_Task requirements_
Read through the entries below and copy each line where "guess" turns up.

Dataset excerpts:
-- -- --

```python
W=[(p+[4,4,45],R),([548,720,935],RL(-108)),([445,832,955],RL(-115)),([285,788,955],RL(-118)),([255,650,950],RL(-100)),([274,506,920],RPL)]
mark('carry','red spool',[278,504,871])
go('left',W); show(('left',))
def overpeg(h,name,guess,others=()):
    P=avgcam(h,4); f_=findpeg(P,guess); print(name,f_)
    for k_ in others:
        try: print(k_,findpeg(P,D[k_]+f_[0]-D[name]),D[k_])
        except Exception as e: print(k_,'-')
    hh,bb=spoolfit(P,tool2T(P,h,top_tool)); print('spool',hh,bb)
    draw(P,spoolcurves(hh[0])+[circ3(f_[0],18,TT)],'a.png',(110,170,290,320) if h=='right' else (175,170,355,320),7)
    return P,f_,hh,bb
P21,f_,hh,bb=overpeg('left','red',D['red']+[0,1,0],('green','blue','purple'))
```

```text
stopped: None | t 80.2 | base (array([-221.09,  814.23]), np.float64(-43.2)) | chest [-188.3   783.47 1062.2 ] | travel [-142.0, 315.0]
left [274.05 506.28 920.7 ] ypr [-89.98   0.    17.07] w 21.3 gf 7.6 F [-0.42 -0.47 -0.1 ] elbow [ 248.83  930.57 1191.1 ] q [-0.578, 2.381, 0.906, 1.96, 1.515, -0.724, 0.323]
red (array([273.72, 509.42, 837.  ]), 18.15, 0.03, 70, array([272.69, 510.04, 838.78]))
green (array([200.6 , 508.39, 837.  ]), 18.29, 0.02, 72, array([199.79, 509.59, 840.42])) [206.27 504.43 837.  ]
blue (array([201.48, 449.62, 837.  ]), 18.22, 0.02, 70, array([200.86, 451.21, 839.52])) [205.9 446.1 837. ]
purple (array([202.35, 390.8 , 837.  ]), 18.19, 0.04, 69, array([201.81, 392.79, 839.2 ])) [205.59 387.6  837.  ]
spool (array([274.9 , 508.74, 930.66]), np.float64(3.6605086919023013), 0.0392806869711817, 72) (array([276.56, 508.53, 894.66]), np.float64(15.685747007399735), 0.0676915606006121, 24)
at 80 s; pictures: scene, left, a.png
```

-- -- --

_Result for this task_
def overpeg(h,name,guess,others=()):
    P=avgcam(h,4); f_=findpeg(P,guess); print(name,f_)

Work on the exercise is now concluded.